All that said, there have been positives from the current regime. Fonterra has come up with some good ideas: Trading Among Farmers for one, and the listing of the Fonterra Shareholders' Fund for another. And DIRA has handled some issues a good deal better than the Aussies have been able to manage theirs. The ACCC's draft report last November on the Aussie dairy industry found that Aussie dairy farmers were at the bottom of a totem pole with the supermarket duopsony at the top and the processor oligopsony in the middle: "Unlike others in the supply chain, most dairy farmers have no bargaining power and limited scope to reposition their businesses to mitigate this ... Imbalances in bargaining power between processors and farmers result in practices that reduce competition for raw milk and transfer disproportionate levels of risk onto farmers" (pages 12-13). Kiwi farmers, with their right to join Fonterra and get a price policed by the Milk Price Manual, are in a better place.
It's also unfair to see everything that happens - good or bad - as down to what Fonterra did or didn't do. The reality is that Fonterra is a middleweight player in a big global market: what it can do is heavily circumscribed by global demand and supply factors. Rather than assuming that Fonterra is an unconstrained free agent, and playing the blame game New Zealand is so good at, the better questions are, has it played the hand it's been dealt as well as it might have? And has it worked the strategic angles so that the next deal of the cards falls more its way? I've no idea, and without good evidence people shouldn't be jumping to any premature conclusions.

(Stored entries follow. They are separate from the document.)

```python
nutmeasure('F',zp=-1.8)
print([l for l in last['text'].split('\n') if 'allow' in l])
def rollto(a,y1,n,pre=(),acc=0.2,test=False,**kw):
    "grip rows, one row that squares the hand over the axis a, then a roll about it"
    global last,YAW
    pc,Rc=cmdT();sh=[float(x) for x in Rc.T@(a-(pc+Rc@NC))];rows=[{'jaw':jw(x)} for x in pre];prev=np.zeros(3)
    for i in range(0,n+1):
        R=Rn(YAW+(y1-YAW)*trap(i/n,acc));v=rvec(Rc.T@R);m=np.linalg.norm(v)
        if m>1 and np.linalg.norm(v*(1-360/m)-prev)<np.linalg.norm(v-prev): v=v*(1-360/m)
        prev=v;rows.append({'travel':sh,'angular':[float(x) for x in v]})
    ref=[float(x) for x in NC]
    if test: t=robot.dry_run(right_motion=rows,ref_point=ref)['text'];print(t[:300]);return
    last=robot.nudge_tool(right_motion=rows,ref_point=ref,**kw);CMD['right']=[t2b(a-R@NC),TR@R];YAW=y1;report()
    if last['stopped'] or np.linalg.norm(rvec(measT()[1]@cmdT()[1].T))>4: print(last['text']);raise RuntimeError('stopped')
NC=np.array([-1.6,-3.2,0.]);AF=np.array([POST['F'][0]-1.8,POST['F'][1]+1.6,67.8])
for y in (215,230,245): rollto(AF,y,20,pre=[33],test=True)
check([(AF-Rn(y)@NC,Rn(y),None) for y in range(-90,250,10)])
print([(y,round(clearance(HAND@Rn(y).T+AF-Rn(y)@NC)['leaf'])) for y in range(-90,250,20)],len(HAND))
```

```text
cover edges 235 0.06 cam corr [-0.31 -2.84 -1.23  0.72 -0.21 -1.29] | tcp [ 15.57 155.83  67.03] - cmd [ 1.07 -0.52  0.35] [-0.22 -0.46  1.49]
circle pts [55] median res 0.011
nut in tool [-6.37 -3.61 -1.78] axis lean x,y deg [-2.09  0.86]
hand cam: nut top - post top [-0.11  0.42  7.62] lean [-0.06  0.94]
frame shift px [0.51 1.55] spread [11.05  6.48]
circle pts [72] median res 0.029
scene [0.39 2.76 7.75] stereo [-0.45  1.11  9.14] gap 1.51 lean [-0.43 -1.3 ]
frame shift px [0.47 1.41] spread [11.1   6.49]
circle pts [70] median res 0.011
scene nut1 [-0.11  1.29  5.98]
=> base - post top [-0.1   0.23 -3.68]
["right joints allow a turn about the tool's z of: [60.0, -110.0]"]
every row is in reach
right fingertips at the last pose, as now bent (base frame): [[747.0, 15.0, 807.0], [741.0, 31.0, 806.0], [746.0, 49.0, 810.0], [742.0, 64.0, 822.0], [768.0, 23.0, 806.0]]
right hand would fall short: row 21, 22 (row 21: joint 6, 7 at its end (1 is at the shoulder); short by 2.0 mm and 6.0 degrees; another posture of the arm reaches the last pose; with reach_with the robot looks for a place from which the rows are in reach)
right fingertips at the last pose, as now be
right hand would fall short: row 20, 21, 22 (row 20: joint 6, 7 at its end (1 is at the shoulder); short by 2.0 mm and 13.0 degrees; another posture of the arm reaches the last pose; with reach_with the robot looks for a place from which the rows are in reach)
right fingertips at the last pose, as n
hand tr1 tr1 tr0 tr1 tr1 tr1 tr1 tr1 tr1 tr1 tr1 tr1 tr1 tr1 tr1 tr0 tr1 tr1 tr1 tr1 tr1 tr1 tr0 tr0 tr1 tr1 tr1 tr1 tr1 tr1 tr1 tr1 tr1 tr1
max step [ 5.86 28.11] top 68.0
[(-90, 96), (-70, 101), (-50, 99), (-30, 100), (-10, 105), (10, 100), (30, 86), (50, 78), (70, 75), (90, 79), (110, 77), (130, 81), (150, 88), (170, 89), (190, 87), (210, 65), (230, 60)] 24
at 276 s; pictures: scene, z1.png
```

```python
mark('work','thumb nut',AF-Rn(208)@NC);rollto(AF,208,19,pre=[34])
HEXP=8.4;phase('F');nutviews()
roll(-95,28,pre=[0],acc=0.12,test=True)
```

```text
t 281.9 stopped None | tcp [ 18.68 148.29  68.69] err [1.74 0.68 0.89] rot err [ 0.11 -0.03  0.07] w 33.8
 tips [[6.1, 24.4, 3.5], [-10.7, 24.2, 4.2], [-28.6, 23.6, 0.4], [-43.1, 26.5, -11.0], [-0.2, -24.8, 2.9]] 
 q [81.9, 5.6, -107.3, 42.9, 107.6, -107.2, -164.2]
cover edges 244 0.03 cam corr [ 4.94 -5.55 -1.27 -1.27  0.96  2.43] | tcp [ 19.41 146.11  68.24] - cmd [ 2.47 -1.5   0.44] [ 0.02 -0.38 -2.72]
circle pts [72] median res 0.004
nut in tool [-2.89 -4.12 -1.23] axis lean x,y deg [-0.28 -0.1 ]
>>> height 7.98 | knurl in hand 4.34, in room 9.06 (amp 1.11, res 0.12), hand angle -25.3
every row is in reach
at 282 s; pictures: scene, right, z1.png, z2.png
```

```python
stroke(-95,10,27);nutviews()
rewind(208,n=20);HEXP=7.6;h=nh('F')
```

In any event we'll know what precisely was on the government's mind when we see the terms of reference for the dairy review, which can't be far away. And the whole episode, by the way, is yet another example of why we need a 'market studies' power for the Commerce Commission. The last government, in what had become sadly typical of its too little too late approach to competition policy, had reached the point where it was prepared to give the Commission some circumscribed powers to look at how industries were travelling. This new government is more friendly to the idea, and rightly so: if there are competition issues in any industry, the specialist in the competition game should be able to take a proactive look and come up with some fixes.